Themenbereich
Rätselhafte Anomalien

Das medizinische Rätsel "Mirin Dajo" (2/3)
Tierversuche von Skeptikern


Dass Mirin Dajo sich bei öffentlichen Vorführungen ohne nennenswerte Verletzungen den Oberkörper von einem Florett und Schwertern durchbohren ließ, ist eine historisch gesicherte Tatsache. Umstritten ist nur, wie das ganze medizinisch zu deuten ist. Liegt hier ein echtes Wunder vor? Oder gibt es eine gewöhnliche Erklärung?

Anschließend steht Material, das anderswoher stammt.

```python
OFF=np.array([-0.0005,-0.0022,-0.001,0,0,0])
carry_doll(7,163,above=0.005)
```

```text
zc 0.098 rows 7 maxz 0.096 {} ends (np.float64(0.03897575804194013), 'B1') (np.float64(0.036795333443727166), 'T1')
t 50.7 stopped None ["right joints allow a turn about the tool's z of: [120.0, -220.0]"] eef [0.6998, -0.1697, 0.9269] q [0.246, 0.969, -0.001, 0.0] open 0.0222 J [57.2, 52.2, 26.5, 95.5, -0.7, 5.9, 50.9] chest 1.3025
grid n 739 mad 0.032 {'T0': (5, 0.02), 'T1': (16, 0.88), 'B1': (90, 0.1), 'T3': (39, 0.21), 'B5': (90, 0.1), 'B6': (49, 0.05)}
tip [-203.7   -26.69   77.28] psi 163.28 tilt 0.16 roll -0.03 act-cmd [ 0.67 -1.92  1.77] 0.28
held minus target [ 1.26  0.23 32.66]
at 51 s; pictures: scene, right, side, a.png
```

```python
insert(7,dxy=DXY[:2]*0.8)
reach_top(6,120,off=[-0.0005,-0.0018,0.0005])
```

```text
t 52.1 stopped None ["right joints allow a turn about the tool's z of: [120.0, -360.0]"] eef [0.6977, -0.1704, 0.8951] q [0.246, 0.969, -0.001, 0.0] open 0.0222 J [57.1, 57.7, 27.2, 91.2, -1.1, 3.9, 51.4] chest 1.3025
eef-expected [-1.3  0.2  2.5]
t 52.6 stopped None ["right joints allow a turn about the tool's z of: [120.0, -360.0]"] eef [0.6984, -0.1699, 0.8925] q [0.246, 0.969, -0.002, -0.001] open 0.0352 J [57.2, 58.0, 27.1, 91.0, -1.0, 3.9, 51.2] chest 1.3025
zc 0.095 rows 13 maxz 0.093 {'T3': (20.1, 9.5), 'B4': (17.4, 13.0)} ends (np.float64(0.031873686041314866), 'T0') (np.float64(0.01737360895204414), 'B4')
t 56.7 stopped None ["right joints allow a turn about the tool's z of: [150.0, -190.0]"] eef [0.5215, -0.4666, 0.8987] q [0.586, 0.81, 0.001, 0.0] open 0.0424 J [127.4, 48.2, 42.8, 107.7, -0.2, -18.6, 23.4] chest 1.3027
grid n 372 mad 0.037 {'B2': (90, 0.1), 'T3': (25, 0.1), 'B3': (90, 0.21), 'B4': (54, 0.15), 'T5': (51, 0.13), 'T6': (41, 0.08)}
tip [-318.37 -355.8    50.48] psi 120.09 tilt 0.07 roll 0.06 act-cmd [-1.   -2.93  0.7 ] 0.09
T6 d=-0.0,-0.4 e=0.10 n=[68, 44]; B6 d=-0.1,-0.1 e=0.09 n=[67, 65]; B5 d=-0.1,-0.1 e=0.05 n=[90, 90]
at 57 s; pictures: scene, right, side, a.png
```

1) Die Kaninchenexperimente skeptischer Ärzte

Skeptiker halten Mirin Dajos Unverwundbarkeit für Scharlatanerie. Die Stichwaffen seien gezielt so platziert worden, dass sie lebenswichtige Organe verfehlen oder beiseiteschieben. Experimente an Kaninchen, denen Nadeln entsprechend durch den Körper gestoßen wurden, konnten nachweisen, dass eine Unverletzbarkeit auf diese Weise prinzipiell möglich sei. So stellt es auch der Medizinhistoriker Christoph Mörgeli im SRF-Bericht im folgenden Video ab Minute 4:32 dar.

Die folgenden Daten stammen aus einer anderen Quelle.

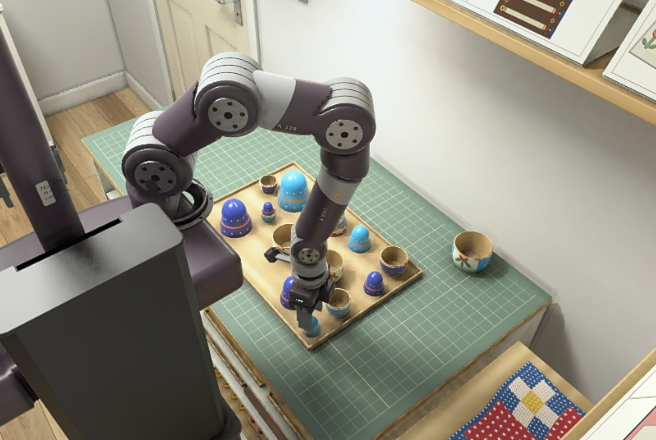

VIDEO: Mirin Dajo – Wunder oder Scharlatan?

7:58 Minuten, schwiitzerdütch/deutsch

Ab Minute 4:03 kommt Medizinhistoriker Christoph Mörgeli zu Wort, der zur Erklärung des Phänomens "Mirin Dajo" auf natürliche Erklärungen verweist. Dazu gehören auch Experimente an Kaninchen, die ab Minute 4:32 vorgestellt werden.

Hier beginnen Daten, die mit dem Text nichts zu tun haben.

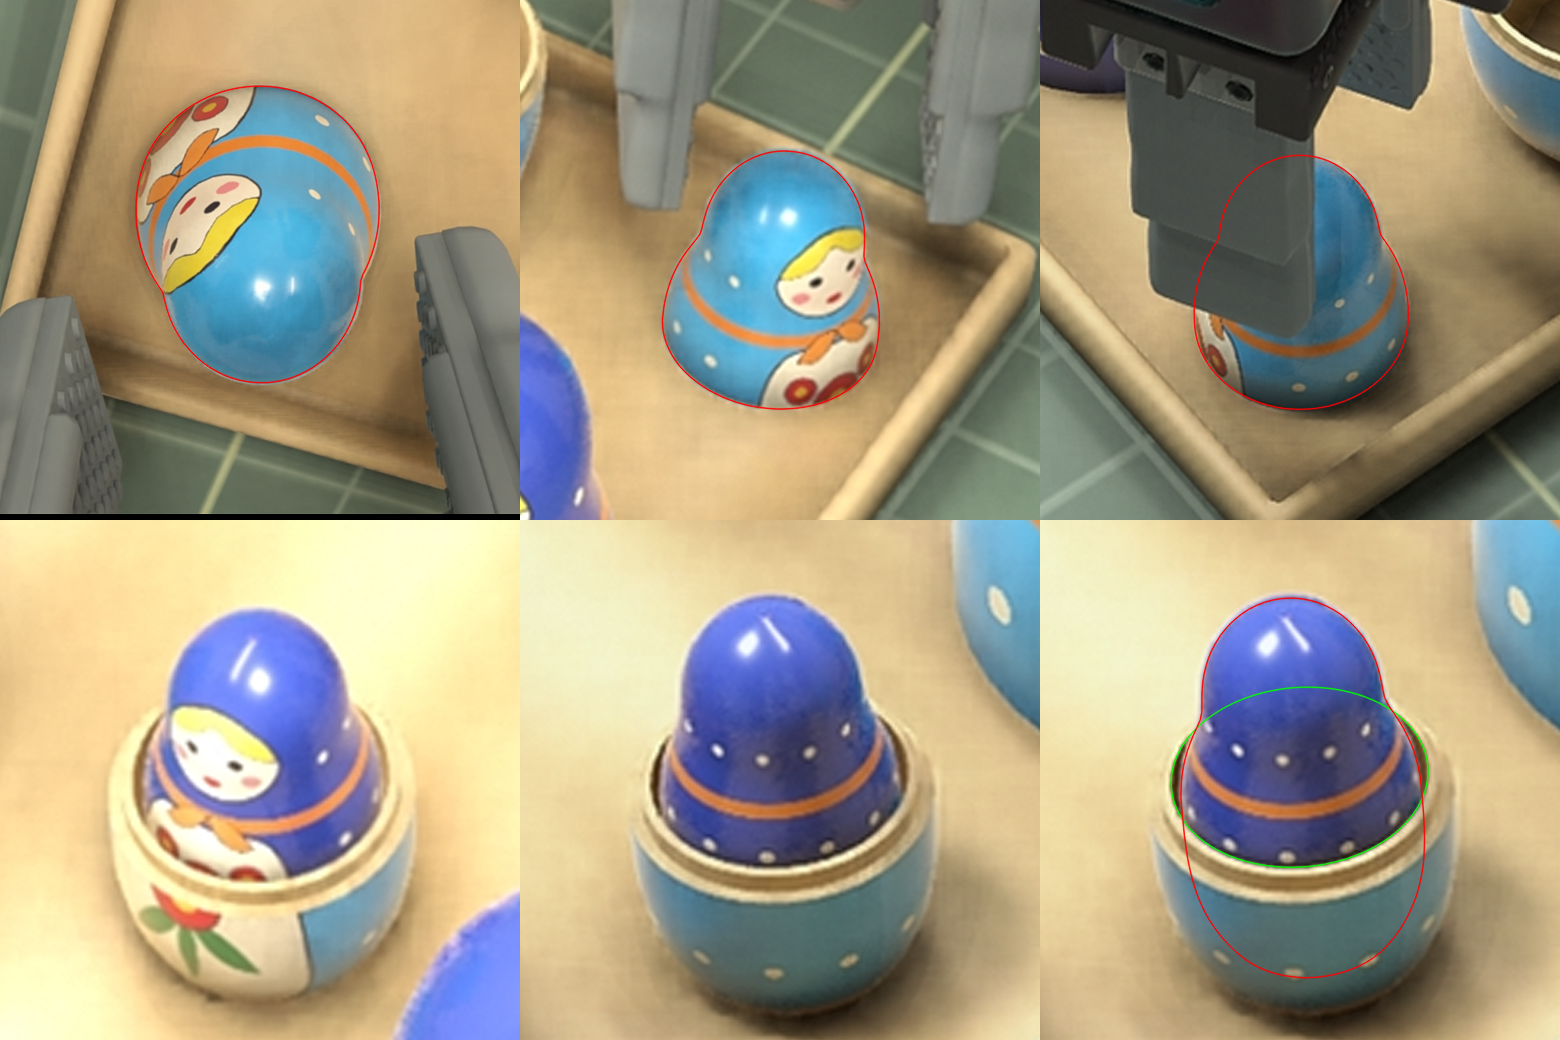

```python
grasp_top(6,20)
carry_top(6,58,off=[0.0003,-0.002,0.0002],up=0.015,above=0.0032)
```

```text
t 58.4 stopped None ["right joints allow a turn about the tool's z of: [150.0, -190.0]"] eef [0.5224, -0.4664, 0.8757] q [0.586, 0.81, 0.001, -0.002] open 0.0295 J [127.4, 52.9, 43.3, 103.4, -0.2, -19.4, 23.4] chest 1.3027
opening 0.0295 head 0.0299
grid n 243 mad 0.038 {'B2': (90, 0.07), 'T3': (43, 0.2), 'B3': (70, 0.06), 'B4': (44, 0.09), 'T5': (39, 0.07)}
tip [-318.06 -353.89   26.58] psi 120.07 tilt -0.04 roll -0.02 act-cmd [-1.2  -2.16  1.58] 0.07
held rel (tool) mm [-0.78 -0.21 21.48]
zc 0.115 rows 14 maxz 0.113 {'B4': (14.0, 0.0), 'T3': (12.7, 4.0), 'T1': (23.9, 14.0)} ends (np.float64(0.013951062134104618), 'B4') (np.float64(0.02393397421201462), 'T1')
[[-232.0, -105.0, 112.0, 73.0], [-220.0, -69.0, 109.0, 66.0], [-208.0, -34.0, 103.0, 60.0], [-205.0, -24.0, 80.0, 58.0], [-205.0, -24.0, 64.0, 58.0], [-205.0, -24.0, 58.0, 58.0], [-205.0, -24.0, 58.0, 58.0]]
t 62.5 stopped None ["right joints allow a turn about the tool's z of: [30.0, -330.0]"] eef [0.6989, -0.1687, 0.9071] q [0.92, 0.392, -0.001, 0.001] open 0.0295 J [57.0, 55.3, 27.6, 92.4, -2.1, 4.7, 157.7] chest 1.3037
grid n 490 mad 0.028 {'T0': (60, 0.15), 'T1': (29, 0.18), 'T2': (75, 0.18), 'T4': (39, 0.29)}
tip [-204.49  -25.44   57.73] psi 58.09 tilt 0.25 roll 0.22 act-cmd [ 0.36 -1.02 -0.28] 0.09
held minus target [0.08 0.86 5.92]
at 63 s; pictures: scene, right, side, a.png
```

2) Eine kritische Einordnung

Die Frage ist nur: Was beweisen diese Tierversuche genau? Lassen sich die nachgestellten Durchstiche an Kaninchen mit den hunderten von Waffendurchstichen vergleichen, die Mirin Dajo seit Ende des zweiten Weltkrieges vorgeführt hat? Ist es plausibel anzunehmen, dass Mirin Dajo bei jedem dieser Durchstiche so viel Glück hatte, dass keine wichtigen Organe getroffen wurden und trotz nichtdesinfizierter Klingen keine Infektionen entstanden? Ist es dem glücklichen Zufall und der speziellen Form der Klingen geschuldet, dass dabei kein einziges Mal Blut austrat? Konnte Mirin Dajo durch Autosuggestion und Selbsthypnose jedes Mal zuverlässig sein Schmerzempfinden kontrollieren? Ist es plausibel anzunehmen, dass jemand einen derartigen Wahnsinn aufbringt, sich fortwährend lebensgefährlichen Experimenten auszusetzen und sich dabei auch noch als Diener einer göttliche Mission begreift? Kommen da nicht etwas zu viele bizarre und unwahrscheinliche Verrücktheiten zusammen? Oder waren die Kaninchenexperimente vielleicht nur der verzweifelte Versuch von Medizinern, ihr materialistisches Weltbild zu retten?

Sicher ist nur, dass am Ende auch Mirin Dajo sterblich war. Wenige Tage, nachdem er versucht hatte, einen Metallspieß zu verschlucken, um ihn in seinem Körper zu dematerialisieren, starb er am 26. Mai 1948 in Winterthur. Und wieder gehen die Meinungen von Skeptikern und Bewunderern auseinander. Während die einen in seinem Tod den Beweis dafür sehen, dass an Mirin Dajo nichts Übernatürliches dran sei und er sein Glück diesmal eben überstrapaziert habe, sehen die anderen in seinem Tod keinerlei Widerspruch zu seinen übernatürlichen Fähigkeiten. Die missglückte Aktion mit dem verschluckten Metallspieß zeige lediglich, dass seine Fähigkeiten auch Grenzen hatten. Die hunderten vorherigen Wundertaten könnten dadurch nicht einfach pauschal wegerklärt werden.